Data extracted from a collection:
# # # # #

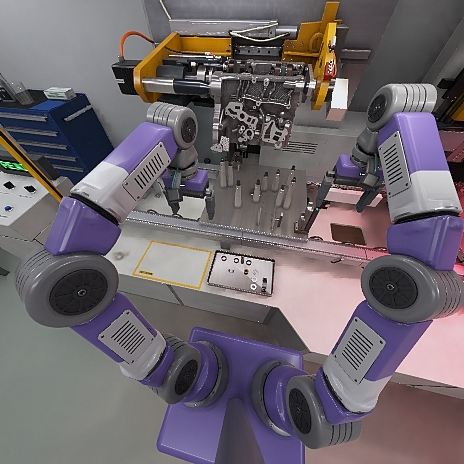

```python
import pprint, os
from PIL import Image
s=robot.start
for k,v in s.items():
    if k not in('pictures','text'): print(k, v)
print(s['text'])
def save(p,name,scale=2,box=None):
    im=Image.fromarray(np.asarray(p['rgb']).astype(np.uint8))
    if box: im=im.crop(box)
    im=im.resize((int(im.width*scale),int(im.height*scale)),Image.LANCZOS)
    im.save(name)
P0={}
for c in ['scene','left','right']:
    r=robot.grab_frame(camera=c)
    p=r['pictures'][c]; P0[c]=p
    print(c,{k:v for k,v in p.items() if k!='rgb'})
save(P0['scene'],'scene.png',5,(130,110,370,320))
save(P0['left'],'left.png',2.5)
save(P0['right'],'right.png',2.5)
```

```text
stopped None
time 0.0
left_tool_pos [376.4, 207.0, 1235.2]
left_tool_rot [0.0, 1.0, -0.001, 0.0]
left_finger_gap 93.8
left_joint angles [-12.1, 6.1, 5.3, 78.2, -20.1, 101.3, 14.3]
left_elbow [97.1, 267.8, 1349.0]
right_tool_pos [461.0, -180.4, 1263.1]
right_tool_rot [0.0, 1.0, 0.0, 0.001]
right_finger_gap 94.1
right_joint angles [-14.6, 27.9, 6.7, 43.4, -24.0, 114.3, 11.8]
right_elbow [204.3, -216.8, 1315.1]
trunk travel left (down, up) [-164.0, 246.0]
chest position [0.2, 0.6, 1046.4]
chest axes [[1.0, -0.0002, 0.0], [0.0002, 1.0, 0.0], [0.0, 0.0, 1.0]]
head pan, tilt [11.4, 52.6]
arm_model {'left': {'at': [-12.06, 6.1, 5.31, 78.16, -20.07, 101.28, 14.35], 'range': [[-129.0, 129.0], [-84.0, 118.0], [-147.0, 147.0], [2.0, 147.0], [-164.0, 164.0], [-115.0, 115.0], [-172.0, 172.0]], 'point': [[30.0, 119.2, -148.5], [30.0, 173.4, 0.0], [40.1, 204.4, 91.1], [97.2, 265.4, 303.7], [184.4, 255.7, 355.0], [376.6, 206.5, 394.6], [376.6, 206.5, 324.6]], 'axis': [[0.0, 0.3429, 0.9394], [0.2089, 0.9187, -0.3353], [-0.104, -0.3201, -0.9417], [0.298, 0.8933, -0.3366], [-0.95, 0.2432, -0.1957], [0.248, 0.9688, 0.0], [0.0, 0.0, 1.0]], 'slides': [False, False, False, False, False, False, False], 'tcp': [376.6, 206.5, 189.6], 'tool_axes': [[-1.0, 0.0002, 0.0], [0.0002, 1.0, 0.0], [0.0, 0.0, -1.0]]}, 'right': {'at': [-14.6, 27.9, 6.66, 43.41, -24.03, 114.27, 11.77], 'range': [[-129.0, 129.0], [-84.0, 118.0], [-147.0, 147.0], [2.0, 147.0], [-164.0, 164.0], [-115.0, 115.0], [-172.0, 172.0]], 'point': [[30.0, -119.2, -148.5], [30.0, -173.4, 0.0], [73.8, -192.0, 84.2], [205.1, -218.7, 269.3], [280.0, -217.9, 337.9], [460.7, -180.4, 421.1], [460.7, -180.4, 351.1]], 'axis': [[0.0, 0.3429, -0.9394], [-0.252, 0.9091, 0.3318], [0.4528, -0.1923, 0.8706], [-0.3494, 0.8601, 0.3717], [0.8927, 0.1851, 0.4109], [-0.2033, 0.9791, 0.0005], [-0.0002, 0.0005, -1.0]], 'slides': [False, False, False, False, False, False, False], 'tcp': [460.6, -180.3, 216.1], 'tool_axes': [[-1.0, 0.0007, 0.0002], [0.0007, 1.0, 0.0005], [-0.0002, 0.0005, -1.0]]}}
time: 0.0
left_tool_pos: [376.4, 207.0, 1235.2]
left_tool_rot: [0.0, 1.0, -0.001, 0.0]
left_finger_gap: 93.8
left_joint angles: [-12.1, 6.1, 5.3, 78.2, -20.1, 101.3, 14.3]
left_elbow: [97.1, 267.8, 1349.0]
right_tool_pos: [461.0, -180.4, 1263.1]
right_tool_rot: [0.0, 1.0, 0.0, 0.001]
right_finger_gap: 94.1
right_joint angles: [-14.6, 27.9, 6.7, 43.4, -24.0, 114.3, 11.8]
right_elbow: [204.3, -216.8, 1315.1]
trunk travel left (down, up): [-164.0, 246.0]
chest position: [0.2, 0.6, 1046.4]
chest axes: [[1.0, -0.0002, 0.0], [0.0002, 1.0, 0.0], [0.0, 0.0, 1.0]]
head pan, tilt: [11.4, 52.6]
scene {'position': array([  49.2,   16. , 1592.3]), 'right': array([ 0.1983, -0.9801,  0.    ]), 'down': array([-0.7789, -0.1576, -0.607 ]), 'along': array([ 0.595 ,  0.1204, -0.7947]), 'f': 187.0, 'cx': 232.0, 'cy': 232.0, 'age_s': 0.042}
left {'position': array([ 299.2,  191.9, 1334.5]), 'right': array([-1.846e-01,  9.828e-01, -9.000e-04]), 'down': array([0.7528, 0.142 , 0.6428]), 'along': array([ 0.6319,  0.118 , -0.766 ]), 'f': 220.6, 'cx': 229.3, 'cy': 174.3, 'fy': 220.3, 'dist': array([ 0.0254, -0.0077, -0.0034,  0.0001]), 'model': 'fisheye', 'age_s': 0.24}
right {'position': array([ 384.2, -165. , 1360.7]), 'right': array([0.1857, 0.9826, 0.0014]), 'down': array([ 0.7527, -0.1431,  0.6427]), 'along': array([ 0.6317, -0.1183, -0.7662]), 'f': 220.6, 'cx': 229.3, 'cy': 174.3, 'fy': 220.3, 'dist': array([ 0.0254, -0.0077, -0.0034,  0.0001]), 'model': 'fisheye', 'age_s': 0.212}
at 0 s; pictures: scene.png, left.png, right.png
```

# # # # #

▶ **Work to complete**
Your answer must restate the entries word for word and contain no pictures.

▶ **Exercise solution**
```python
import pprint, os
from PIL import Image
s=robot.start
for k,v in s.items():
    if k not in('pictures','text'): print(k, v)
print(s['text'])
def save(p,name,scale=2,box=None):
    im=Image.fromarray(np.asarray(p['rgb']).astype(np.uint8))
    if box: im=im.crop(box)
    im=im.resize((int(im.width*scale),int(im.height*scale)),Image.LANCZOS)
    im.save(name)
P0={}
for c in ['scene','left','right']:
    r=robot.grab_frame(camera=c)
    p=r['pictures'][c]; P0[c]=p
    print(c,{k:v for k,v in p.items() if k!='rgb'})
save(P0['scene'],'scene.png',5,(130,110,370,320))
save(P0['left'],'left.png',2.5)
save(P0['right'],'right.png',2.5)
```

```text
stopped None
time 0.0
left_tool_pos [376.4, 207.0, 1235.2]
left_tool_rot [0.0, 1.0, -0.001, 0.0]
left_finger_gap 93.8
left_joint angles [-12.1, 6.1, 5.3, 78.2, -20.1, 101.3, 14.3]
left_elbow [97.1, 267.8, 1349.0]
right_tool_pos [461.0, -180.4, 1263.1]
right_tool_rot [0.0, 1.0, 0.0, 0.001]
right_finger_gap 94.1
right_joint angles [-14.6, 27.9, 6.7, 43.4, -24.0, 114.3, 11.8]
right_elbow [204.3, -216.8, 1315.1]
trunk travel left (down, up) [-164.0, 246.0]
chest position [0.2, 0.6, 1046.4]
chest axes [[1.0, -0.0002, 0.0], [0.0002, 1.0, 0.0], [0.0, 0.0, 1.0]]
head pan, tilt [11.4, 52.6]
arm_model {'left': {'at': [-12.06, 6.1, 5.31, 78.16, -20.07, 101.28, 14.35], 'range': [[-129.0, 129.0], [-84.0, 118.0], [-147.0, 147.0], [2.0, 147.0], [-164.0, 164.0], [-115.0, 115.0], [-172.0, 172.0]], 'point': [[30.0, 119.2, -148.5], [30.0, 173.4, 0.0], [40.1, 204.4, 91.1], [97.2, 265.4, 303.7], [184.4, 255.7, 355.0], [376.6, 206.5, 394.6], [376.6, 206.5, 324.6]], 'axis': [[0.0, 0.3429, 0.9394], [0.2089, 0.9187, -0.3353], [-0.104, -0.3201, -0.9417], [0.298, 0.8933, -0.3366], [-0.95, 0.2432, -0.1957], [0.248, 0.9688, 0.0], [0.0, 0.0, 1.0]], 'slides': [False, False, False, False, False, False, False], 'tcp': [376.6, 206.5, 189.6], 'tool_axes': [[-1.0, 0.0002, 0.0], [0.0002, 1.0, 0.0], [0.0, 0.0, -1.0]]}, 'right': {'at': [-14.6, 27.9, 6.66, 43.41, -24.03, 114.27, 11.77], 'range': [[-129.0, 129.0], [-84.0, 118.0], [-147.0, 147.0], [2.0, 147.0], [-164.0, 164.0], [-115.0, 115.0], [-172.0, 172.0]], 'point': [[30.0, -119.2, -148.5], [30.0, -173.4, 0.0], [73.8, -192.0, 84.2], [205.1, -218.7, 269.3], [280.0, -217.9, 337.9], [460.7, -180.4, 421.1], [460.7, -180.4, 351.1]], 'axis': [[0.0, 0.3429, -0.9394], [-0.252, 0.9091, 0.3318], [0.4528, -0.1923, 0.8706], [-0.3494, 0.8601, 0.3717], [0.8927, 0.1851, 0.4109], [-0.2033, 0.9791, 0.0005], [-0.0002, 0.0005, -1.0]], 'slides': [False, False, False, False, False, False, False], 'tcp': [460.6, -180.3, 216.1], 'tool_axes': [[-1.0, 0.0007, 0.0002], [0.0007, 1.0, 0.0005], [-0.0002, 0.0005, -1.0]]}}
time: 0.0
left_tool_pos: [376.4, 207.0, 1235.2]
left_tool_rot: [0.0, 1.0, -0.001, 0.0]
left_finger_gap: 93.8
left_joint angles: [-12.1, 6.1, 5.3, 78.2, -20.1, 101.3, 14.3]
left_elbow: [97.1, 267.8, 1349.0]
right_tool_pos: [461.0, -180.4, 1263.1]
right_tool_rot: [0.0, 1.0, 0.0, 0.001]
right_finger_gap: 94.1
right_joint angles: [-14.6, 27.9, 6.7, 43.4, -24.0, 114.3, 11.8]
right_elbow: [204.3, -216.8, 1315.1]
trunk travel left (down, up): [-164.0, 246.0]
chest position: [0.2, 0.6, 1046.4]
chest axes: [[1.0, -0.0002, 0.0], [0.0002, 1.0, 0.0], [0.0, 0.0, 1.0]]
head pan, tilt: [11.4, 52.6]
scene {'position': array([  49.2,   16. , 1592.3]), 'right': array([ 0.1983, -0.9801,  0.    ]), 'down': array([-0.7789, -0.1576, -0.607 ]), 'along': array([ 0.595 ,  0.1204, -0.7947]), 'f': 187.0, 'cx': 232.0, 'cy': 232.0, 'age_s': 0.042}
left {'position': array([ 299.2,  191.9, 1334.5]), 'right': array([-1.846e-01,  9.828e-01, -9.000e-04]), 'down': array([0.7528, 0.142 , 0.6428]), 'along': array([ 0.6319,  0.118 , -0.766 ]), 'f': 220.6, 'cx': 229.3, 'cy': 174.3, 'fy': 220.3, 'dist': array([ 0.0254, -0.0077, -0.0034,  0.0001]), 'model': 'fisheye', 'age_s': 0.24}
right {'position': array([ 384.2, -165. , 1360.7]), 'right': array([0.1857, 0.9826, 0.0014]), 'down': array([ 0.7527, -0.1431,  0.6427]), 'along': array([ 0.6317, -0.1183, -0.7662]), 'f': 220.6, 'cx': 229.3, 'cy': 174.3, 'fy': 220.3, 'dist': array([ 0.0254, -0.0077, -0.0034,  0.0001]), 'model': 'fisheye', 'age_s': 0.212}
at 0 s; pictures: scene.png, left.png, right.png
```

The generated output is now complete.